Simple, because you can't make a valid metric out of two differentials calculated for two DIFFERENT conditions. This is explained by several different posters on page 1.

It is the same condition, or rather the same invariant, as calculated by three different observers: dτ² as measured by the freefaller, dt_s² - dr_s² as measured by a stationary observer that coincides with the freefaller, and (1-2μ/r) dt² - (1- 2μ/r)^-1 dr² as inferred by a distant observer using Schwarzschild coordinates.

 

[xox]

It is the same condition,

No, it isn't:

$dr_s$ is calculated from the metric by setting the condition $dt=0$ in $ds^2=\frac{dr^2}{1-2 \mu/r}-(1-2 \mu/r)dt^2$
$dt_s$ is calculated from the metric by setting a DIFFERENT condition, $dr=0$, into $ds^2=(1-2 \mu/r)dt^2-\frac{dr^2}{1-2 \mu/r}$

Three of us pointed out this kind of error on the first page, please read it, no point in repeating the same mistake over and over.

 

[grav-universe]

No, it isn't:

$dr_s$ is calculated from the metric by setting the condition $dt=0$ in $ds^2=\frac{dr^2}{1-2 \mu/r}-(1-2 \mu/r)dt^2$
$dt_s$ is calculated from the metric by setting a DIFFERENT condition, $dr=0$, into $ds^2=(1-2 \mu/r)dt^2-\frac{dr^2}{1-2 \mu/r}$

Three of us pointed out this kind of error on the first page, please read it, no point in repeating the same mistake over and over.

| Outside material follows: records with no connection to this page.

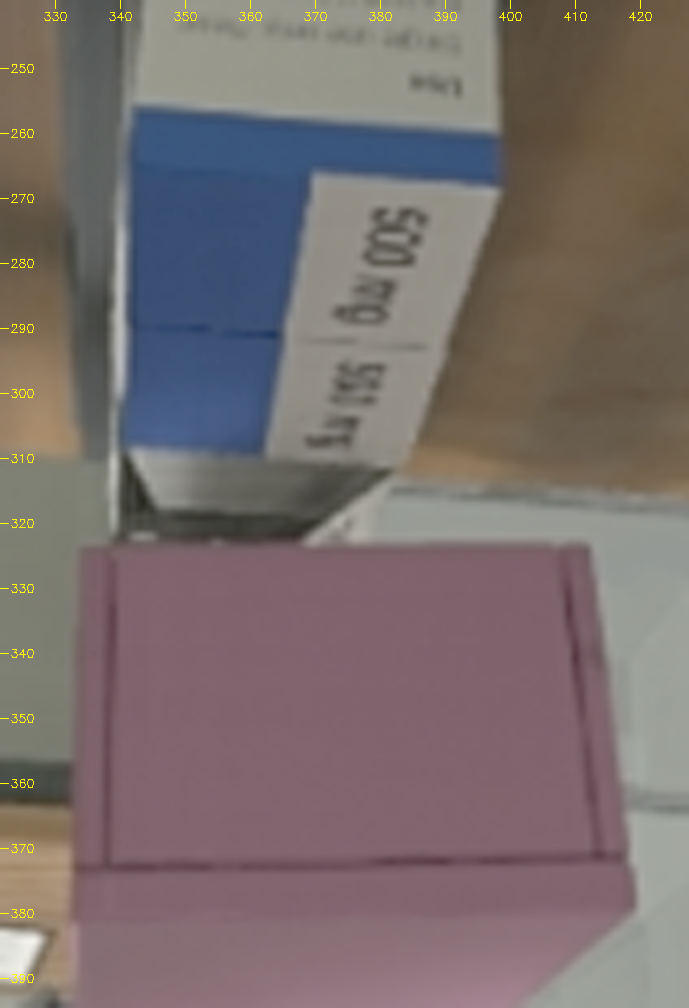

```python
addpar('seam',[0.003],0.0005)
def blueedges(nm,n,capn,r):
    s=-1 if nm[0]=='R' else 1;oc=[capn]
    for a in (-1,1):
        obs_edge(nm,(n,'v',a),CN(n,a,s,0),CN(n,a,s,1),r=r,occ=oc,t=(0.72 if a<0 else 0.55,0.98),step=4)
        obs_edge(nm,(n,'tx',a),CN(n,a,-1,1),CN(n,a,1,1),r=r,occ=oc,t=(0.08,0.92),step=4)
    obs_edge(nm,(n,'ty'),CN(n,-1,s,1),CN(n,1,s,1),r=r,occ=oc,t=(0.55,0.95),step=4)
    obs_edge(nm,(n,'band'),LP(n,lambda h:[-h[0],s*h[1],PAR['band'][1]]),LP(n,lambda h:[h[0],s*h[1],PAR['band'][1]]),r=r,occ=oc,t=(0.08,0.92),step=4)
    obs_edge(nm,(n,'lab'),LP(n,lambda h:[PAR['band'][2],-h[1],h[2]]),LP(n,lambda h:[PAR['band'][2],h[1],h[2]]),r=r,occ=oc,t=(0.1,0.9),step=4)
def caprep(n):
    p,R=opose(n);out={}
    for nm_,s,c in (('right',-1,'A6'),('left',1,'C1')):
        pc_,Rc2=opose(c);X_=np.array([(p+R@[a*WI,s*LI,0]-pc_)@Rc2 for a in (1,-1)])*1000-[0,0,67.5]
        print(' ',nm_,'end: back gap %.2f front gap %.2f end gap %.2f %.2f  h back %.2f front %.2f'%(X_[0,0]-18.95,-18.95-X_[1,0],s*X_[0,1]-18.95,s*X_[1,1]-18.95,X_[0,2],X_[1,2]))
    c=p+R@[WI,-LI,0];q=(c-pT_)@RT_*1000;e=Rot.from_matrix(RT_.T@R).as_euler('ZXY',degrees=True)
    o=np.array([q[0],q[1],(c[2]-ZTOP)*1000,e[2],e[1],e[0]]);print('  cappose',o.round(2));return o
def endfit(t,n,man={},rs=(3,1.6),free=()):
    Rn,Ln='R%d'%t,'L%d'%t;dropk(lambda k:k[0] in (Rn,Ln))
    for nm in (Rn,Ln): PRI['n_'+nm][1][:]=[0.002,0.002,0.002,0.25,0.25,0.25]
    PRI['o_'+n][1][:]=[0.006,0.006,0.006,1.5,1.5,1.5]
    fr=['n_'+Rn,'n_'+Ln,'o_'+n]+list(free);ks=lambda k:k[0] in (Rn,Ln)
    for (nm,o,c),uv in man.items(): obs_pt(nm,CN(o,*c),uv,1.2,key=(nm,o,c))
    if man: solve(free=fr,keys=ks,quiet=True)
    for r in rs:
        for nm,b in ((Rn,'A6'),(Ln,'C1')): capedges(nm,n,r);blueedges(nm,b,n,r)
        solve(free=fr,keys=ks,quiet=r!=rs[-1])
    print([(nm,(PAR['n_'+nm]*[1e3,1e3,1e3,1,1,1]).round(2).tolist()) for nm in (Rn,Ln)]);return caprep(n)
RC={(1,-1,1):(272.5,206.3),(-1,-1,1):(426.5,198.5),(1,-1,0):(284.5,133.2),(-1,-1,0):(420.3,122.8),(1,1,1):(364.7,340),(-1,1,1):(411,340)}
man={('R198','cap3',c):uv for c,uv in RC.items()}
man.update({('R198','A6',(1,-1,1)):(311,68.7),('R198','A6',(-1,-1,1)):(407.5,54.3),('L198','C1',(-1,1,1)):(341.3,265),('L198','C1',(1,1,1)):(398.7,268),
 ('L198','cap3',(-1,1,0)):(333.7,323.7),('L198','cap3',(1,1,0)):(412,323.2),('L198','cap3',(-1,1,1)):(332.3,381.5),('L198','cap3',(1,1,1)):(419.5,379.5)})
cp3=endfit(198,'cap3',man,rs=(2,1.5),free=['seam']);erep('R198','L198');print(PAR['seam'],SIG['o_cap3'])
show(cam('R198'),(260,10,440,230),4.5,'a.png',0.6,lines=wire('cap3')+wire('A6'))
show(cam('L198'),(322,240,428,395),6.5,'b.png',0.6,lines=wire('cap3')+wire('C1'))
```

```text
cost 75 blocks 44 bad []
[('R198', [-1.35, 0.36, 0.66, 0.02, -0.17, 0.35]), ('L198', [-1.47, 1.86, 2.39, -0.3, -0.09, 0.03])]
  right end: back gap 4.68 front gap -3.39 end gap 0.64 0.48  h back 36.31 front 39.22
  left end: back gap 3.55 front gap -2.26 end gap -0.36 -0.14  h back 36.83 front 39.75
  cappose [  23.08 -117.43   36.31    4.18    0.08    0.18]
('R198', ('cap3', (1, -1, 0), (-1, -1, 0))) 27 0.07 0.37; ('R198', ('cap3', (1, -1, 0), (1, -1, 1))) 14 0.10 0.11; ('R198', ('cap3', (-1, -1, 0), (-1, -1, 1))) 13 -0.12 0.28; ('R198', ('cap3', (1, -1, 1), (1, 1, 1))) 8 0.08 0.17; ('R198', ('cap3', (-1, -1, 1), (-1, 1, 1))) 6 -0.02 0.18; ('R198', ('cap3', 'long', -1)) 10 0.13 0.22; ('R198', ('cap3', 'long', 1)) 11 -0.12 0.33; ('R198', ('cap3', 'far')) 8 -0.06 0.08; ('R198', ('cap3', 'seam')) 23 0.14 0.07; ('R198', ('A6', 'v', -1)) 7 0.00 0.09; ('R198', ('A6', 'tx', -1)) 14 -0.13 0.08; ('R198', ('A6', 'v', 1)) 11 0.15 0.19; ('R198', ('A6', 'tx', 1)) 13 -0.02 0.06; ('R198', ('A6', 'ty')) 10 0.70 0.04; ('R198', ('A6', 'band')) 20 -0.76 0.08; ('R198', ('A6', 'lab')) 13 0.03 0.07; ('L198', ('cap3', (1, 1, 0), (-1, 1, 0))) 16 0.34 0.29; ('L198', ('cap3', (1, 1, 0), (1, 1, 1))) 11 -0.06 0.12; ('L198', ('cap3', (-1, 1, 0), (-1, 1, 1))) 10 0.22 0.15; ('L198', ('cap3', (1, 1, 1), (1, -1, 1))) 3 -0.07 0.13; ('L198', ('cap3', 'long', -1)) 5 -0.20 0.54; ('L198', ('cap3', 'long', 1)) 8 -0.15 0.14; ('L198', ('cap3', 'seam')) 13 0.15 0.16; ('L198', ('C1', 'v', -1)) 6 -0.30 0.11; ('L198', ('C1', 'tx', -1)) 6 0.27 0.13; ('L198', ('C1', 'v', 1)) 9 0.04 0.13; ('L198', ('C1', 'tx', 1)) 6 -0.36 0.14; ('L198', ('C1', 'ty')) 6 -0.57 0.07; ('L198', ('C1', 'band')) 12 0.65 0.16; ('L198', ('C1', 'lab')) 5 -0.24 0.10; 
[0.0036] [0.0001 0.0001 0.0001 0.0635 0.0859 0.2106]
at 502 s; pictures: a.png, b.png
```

Well right, time and distance are two different measurements, but when combined, they give the same metric for the overall spacetime.

 

[xox]

Well right, time and distance are two different measurements, but when combined, they give the same metric for the overall spacetime.

You CAN'T "combine" bits of two different solutions obtained for two different conditions, this is the mistake that you keep repeating.